Софийские рассказы - [120]
В конце автобиографии я поставил подпись и хотел было уже идти к Ивану Г. Иванову, однако перед этим позвал Радку, чтобы прочитать ей написанное. Она одобрила все, но сказала, что я слишком скромничаю, и припомнила несколько случаев, о которых я забыл. Тогда я сел и написал о них дополнительно. По пути к Ивану Г. Иванову встретил свояка. Мы сели с ним в скверике, под плакучими ивами, где было тихо и прохладно, и я в окружении пенсионеров, каким сам готовился стать в недалеком будущем, прочел ему автобиографию.

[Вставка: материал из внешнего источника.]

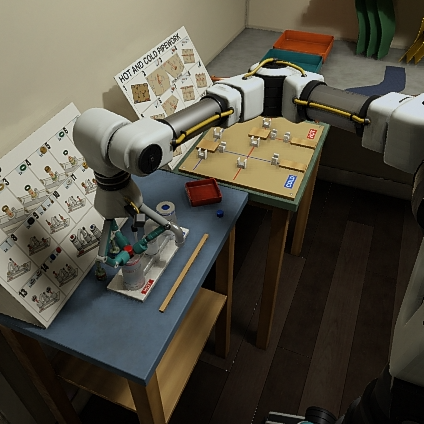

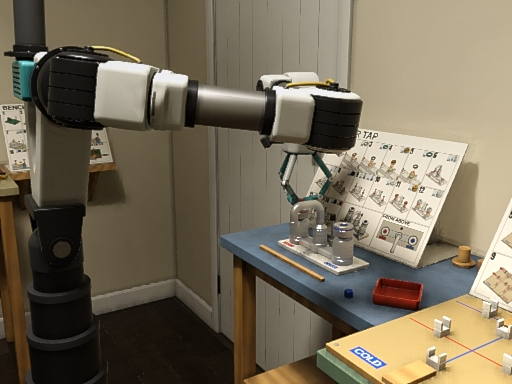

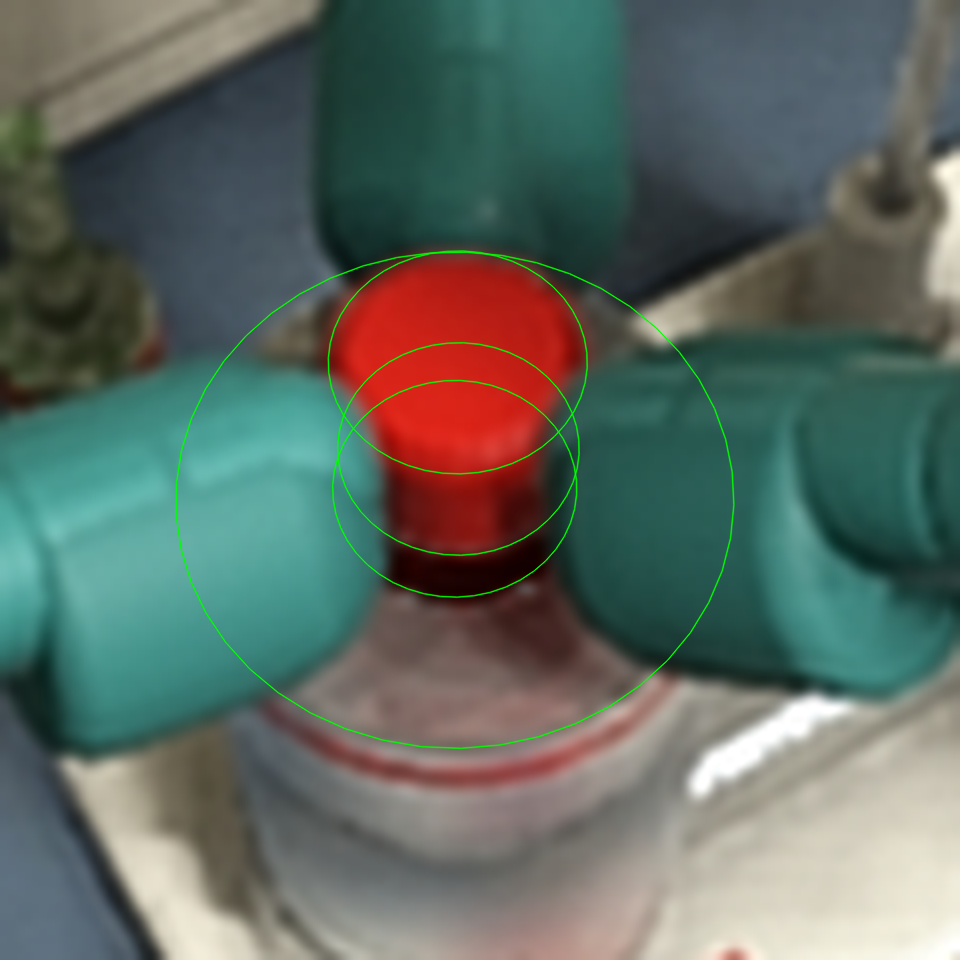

Свояк выправил мой стиль, напомнив мне, как в свое время мы читали вместе с ним книги про Стеньку Разина и Гарибальди в Дряновском монастыре, неподалеку от пещеры, где позже были пойманы и арестованы полицией за нелегальную деятельность.
— А в целом ты ее написал неплохо, — добавил свояк. — Я бы такой автобиографией гордился.
— Скромно, но достоверно, — сказал я.
— Разумеется.
И мы расстались, как всегда сердечно, пожелав друг другу успехов в предстоящей работе. Я шел, весело посвистывая, когда недалеко от клуба встретил своего друга Зафирова, вечно занятого культурными мероприятиями, но всегда готового уделить время и мне. Он одобрил мою автобиографию, но нашел в ней случайно допущенный серьезный пропуск: в 1938 году, кажется, это было летом, мы отнесли товарищу Мичеву в Центральную тюрьму баницу. Ее потом съели надзиратели и обнаружили на дне противня нелегальное письмо. Я совсем забыл об этом факте и извинился перед Зафировым.
— Надо написать обо всем, Драган, — сказал он, — никто не имеет права лишать тебя твоих заслуг.
— Ты прав, Зафиров, но память подводит меня.
— А ты напряги ее, брат!.. А марки «оказания помощи», которые я тебе дал и ты их распространил за несколько дней, помнишь?
— Надо же! Это напрочь вылетело из головы!
— А помнишь, как ты привел подпольщика?
— Такого не было, Зафиров, — возразил я.
— Как это не было?! Было, дорогой, просто ты забыл… А облава?
— Какая облава?
— Под Первое мая, когда полицейский отнял у Стоенчева фотоаппарат и не вернул его.
— У какого Стоенчева?
— Да официанта же… Он еще потом гадом оказался… — Ну начисто все вылетело из памяти, братец!
— И, зря, что вылетело… Я тогда с риском для жизни провел подпольщика по доске от окна Мотевых до вашего окна. Ты был на почте. Радка побледнела от страха, увидев нас, и расшумелась. Потом, естественно, мы его перебросили в другую квартиру, затем в следующую, как это делали всегда в трудных случаях во время облав.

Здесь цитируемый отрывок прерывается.